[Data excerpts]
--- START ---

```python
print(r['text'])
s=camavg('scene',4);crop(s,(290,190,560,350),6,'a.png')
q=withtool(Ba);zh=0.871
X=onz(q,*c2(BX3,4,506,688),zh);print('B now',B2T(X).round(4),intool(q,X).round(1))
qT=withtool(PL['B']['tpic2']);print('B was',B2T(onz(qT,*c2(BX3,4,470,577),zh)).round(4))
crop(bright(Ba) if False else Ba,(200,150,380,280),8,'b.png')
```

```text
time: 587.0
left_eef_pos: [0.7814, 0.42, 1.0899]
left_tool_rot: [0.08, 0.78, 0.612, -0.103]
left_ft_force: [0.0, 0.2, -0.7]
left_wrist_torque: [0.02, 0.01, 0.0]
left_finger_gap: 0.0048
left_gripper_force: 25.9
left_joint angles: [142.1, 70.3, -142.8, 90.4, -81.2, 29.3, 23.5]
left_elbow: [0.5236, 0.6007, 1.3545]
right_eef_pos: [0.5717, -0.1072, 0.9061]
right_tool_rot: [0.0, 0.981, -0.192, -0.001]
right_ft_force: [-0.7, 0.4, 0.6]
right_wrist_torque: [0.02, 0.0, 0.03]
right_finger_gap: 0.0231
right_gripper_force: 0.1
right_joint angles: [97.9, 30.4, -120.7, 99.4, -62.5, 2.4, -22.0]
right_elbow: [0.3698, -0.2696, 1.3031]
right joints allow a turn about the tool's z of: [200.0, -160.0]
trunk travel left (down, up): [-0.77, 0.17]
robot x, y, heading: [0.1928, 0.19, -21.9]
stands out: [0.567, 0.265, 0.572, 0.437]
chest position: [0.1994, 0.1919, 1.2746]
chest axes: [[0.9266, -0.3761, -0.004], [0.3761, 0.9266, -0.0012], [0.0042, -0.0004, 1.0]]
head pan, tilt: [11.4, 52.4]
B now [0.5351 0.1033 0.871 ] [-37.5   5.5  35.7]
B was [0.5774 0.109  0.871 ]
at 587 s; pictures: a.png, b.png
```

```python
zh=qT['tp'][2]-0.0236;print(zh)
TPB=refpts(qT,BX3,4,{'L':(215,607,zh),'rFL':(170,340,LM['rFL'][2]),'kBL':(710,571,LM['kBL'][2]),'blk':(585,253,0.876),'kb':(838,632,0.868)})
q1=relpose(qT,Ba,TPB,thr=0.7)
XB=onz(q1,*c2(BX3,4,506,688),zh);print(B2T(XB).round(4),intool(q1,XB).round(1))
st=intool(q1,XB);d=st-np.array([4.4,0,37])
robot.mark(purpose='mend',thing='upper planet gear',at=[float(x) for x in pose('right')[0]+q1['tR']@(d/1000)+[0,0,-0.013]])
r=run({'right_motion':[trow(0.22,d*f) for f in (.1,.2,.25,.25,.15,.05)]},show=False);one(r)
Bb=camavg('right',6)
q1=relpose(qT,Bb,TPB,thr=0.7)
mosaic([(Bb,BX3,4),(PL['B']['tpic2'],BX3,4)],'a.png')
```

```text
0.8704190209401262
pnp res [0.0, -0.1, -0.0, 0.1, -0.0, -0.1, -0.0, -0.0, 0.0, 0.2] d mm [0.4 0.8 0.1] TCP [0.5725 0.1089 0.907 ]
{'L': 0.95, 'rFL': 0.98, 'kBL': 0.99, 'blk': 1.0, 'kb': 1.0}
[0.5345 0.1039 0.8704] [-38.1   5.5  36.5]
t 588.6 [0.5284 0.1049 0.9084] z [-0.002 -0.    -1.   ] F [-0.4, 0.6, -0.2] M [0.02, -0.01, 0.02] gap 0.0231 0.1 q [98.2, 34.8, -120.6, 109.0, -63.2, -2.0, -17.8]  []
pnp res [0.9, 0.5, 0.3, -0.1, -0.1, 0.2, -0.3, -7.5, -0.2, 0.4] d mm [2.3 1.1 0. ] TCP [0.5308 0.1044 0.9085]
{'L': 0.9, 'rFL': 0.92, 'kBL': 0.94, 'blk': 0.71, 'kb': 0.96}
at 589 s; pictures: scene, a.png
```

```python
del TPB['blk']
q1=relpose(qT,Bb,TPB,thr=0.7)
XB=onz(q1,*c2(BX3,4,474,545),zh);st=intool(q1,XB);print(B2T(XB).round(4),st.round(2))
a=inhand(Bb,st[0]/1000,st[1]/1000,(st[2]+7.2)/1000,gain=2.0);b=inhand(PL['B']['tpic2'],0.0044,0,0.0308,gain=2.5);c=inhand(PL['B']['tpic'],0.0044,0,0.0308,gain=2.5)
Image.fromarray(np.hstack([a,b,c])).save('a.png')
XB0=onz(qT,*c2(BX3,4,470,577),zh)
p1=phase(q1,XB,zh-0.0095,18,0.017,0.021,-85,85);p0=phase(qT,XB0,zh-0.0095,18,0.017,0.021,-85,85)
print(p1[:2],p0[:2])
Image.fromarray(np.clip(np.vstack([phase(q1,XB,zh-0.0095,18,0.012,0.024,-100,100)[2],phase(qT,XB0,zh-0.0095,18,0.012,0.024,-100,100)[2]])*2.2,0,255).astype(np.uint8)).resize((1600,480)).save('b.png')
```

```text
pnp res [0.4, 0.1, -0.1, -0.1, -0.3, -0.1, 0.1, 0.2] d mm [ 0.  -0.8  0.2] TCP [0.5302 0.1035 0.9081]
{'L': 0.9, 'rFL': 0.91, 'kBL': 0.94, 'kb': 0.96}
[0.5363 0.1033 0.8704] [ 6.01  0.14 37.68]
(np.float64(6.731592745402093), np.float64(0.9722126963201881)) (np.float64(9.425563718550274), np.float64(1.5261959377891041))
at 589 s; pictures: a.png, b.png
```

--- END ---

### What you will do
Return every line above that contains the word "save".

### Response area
Image.fromarray(np.hstack([a,b,c])).save('a.png')
Image.fromarray(np.clip(np.vstack([phase(q1,XB,zh-0.0095,18,0.012,0.024,-100,100)[2],phase(qT,XB0,zh-0.0095,18,0.012,0.024,-100,100)[2]])*2.2,0,255).astype(np.uint8)).resize((1600,480)).save('b.png')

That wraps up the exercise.